Cutting old WP sites off from updates doesn’t break sites, in fact it’s probably safer for those sites to keep running WP 4.9 on PHP 5.2 then to upgrade anything on those sites.
Very happy this discussion is continuing, and there is hope of defining a predictable path.
On that front, I too would certainly favor 3+4. 5 years for PHP seems needlessly long. As many have said, 9 years is an extraordinarily long time on the web. 7 years is extraordinarily long too.
Regardless, I’d specifically echo what @dd32 proposed above such that if a site is running on a version of PHP outside the official 3 year PHP support window we actively tell folks they’re running on a no longer supported version of PHP and _should_ upgrade.
I’d also echo was @helen said about basing things on actual EOL dates. The message presented to users could them be “PHP 7.0 stopped being supported XXX days ago, while WordPress will continue to be supported on this version until XX/XX/XX, you should upgrade your PHP as soon as possible. You can run a test here to check if you have any themes or plugins that are likely to be affected by this upgrade”.
Well, WordPress has always had a very liberal policy for backporting security fixes, so as part of this proposal, I’d like to suggest that the WordPress project makes a hard commitment to continuing to backport security fixes for WordPress versions up to four years back.
I really like predictability (especially this year, wow 2020)! And I can see that a predictable schedule for version support appeals to many who have commented here. That said, this proposal seems to advocate a significant change to the approach WordPress Core has followed for a long time.
In my observation, Core leadership makes important decisions based on whether an approach will negatively affect a significant numbers of WordPress users, not really based on calendar/EOL dates.
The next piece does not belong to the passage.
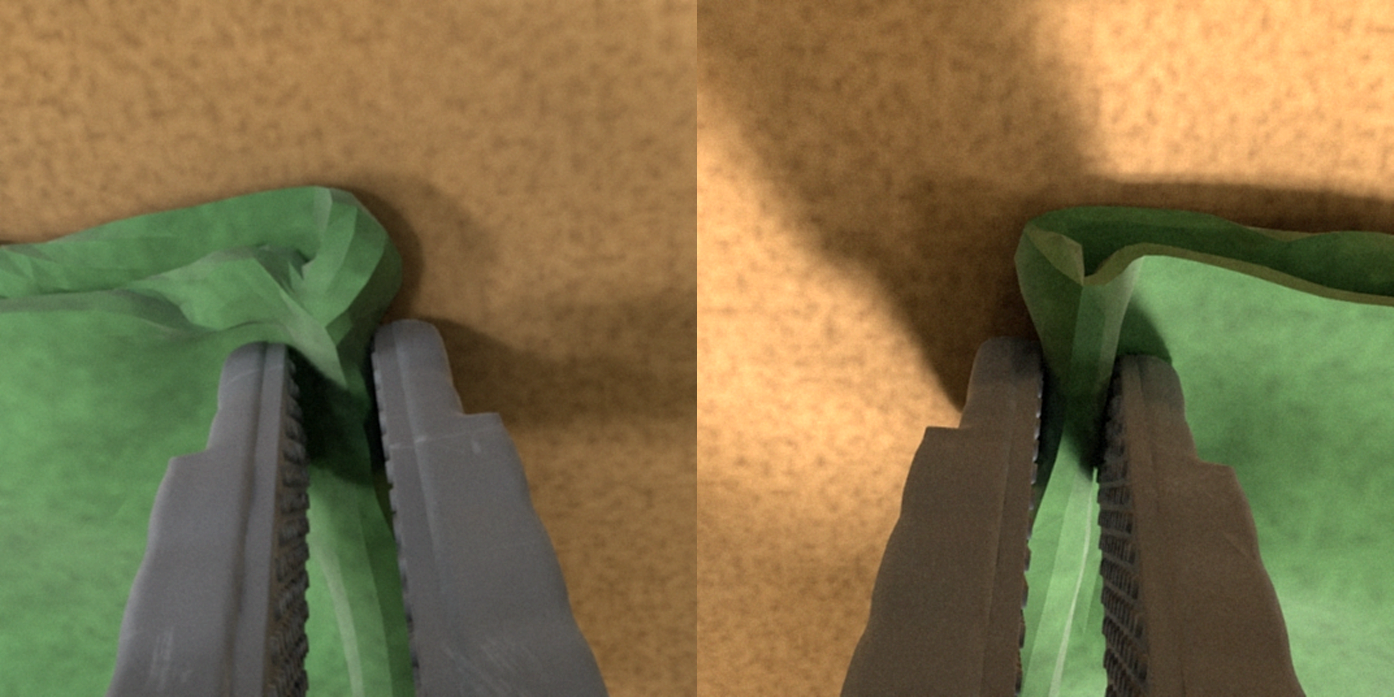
For example, my understanding is that Matt asked that we drop support only once the number of older versions falls below 10%, ideally under 5%.
I guess I’m curious about how this time-based approach would benefit that fairly significant number of end users whose sites are using older versions of PHP? From my read, the proposal seems to primarily benefit developers — but I might be missing something, so I thought I’d ask!
My primary concern in this whole discussion has not been the devs, but the users.
With this proposal I’m trying to find an acceptable balance between supporting the users who don’t upgrade (approx 25% on PHP 5.6 and 7.0) and those who do upgrade (approx 35% on PHP 7.3 and 7.4).
PHP 8.0 is around the corner and the intention is to support PHP 8 in WP 5.6 and as things stand, I highly doubt that is a realistic proposition.
PHP 8.0 contains a number of changes which will require a significant time investment to a) find the issues and b) fix/work-around them. This is made substantially more difficult and will take more time if WP also still has to support PHP 5.6/7.0 and will stretch the relatively small percentage of the WP contributors who are devs and capable of making the changes to the very limit and beyond.
The PHP changes I’m talking about are the type of changes which will cause site-outages/white screens of death for the users who are early adopters and upgrade to PHP 8.0, so these aren’t small bugs and WordPress websites going down on PHP 8.0 will cause its own fall-out.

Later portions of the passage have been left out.